What happened

Shares of Achillion Pharmaceuticals (ACHN) were jumping 8.8% higher as of 11:49 a.m. EDT on Wednesday after rising as much as 10.8% earlier in the day. The biopharmaceutical company announced before the market opened that it had achieved the threshold enrollment for two phase 2 clinical studies evaluating experimental drug ACH-4471 in treating patients with rare kidney disease C3 glomerulopathy (C3G).

So what

Reaching the threshold enrollment of 23 patients in the two phase 2 clinical studies of ACH-4771 is an important milestone for Achillion. With the needed number of patients now enrolled in the studies, the company is now in a great position to complete the six-month blinded, placebo-controlled trial in the fourth quarter. Achillion's other phase 2 study is a 12-month open-label trial where both patients and investigators are aware of which drug is being administered.
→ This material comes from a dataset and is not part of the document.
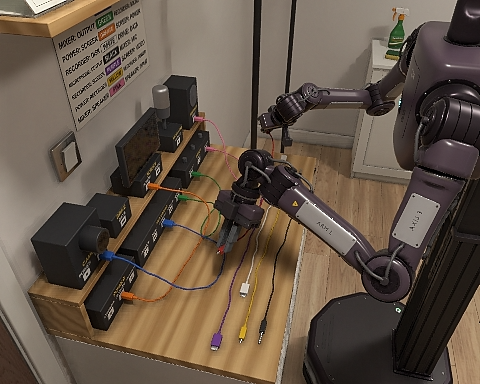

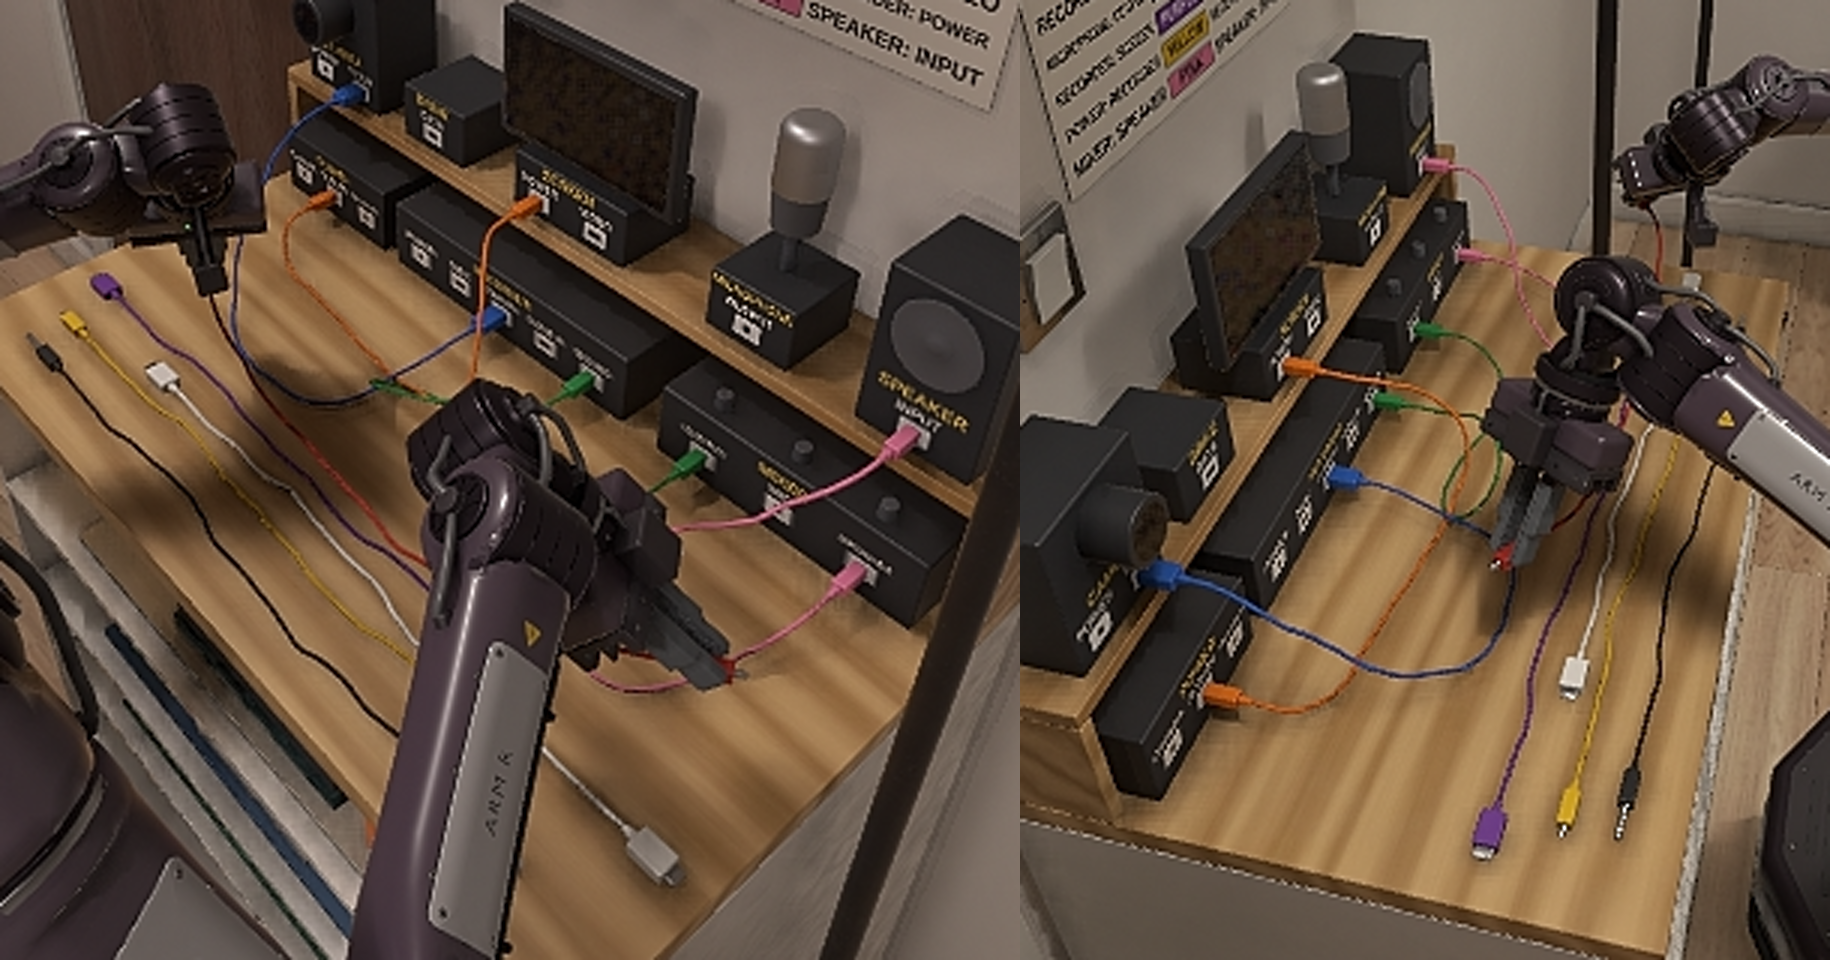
Two scientists looking at a monitor

Image source: Getty Images.

C3G currently has no approved therapy. Patients with the disease experience chronic deposits of C3 protein fragments in their kidneys. This results in inflammation and can lead to permanent kidney damage. Between 30% and 50% of patients with C3G require dialysis and/or a kidney transplant within 10 years of being diagnosed with the rare disease.
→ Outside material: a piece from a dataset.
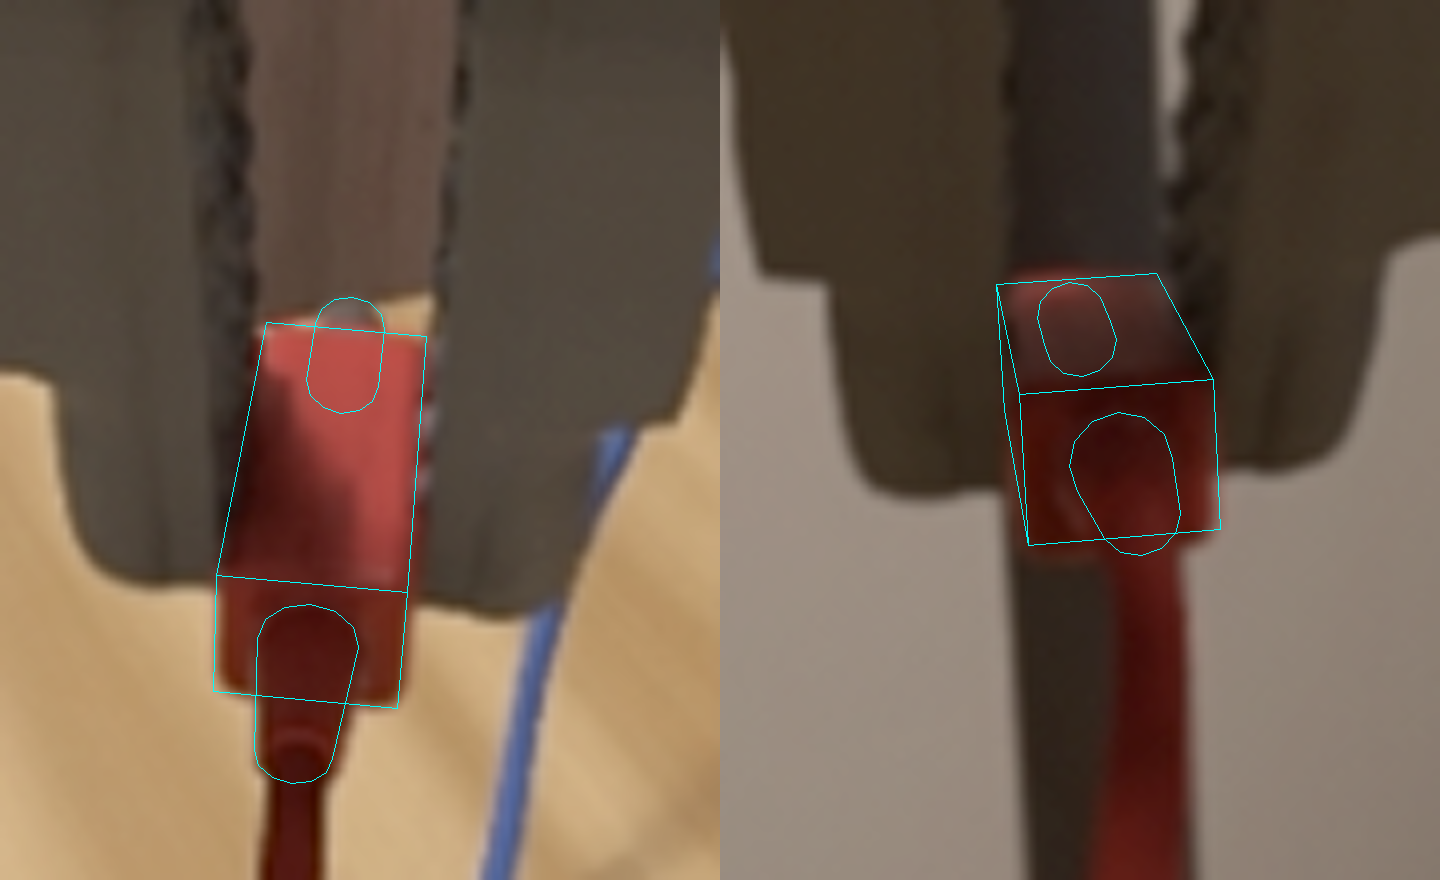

ACH-4771 is Achillion's lead pipeline candidate. The company is also evaluating the experimental drug in combination with Alexion Pharmaceuticals' Soliris in treating rare blood disease paroxysmal nocturnal hemoglobinuria (PNH) in a phase 2 study. In December, Achillion stock plunged after the company announced that it wouldn't move forward with a late-stage study of ACH-4771 as a monotherapy in treating PNH.

Now what

Achillion CEO Joe Truitt said that the company expects to present data from the two phase 2 studies of ACH-4771 in treating C3G along with real-world data to the U.S. Food and Drug Administration (FDA) in the fourth quarter of this year. If the results are positive, Achillion should be able to advance the drug to a pivotal phase 3 study in 2020.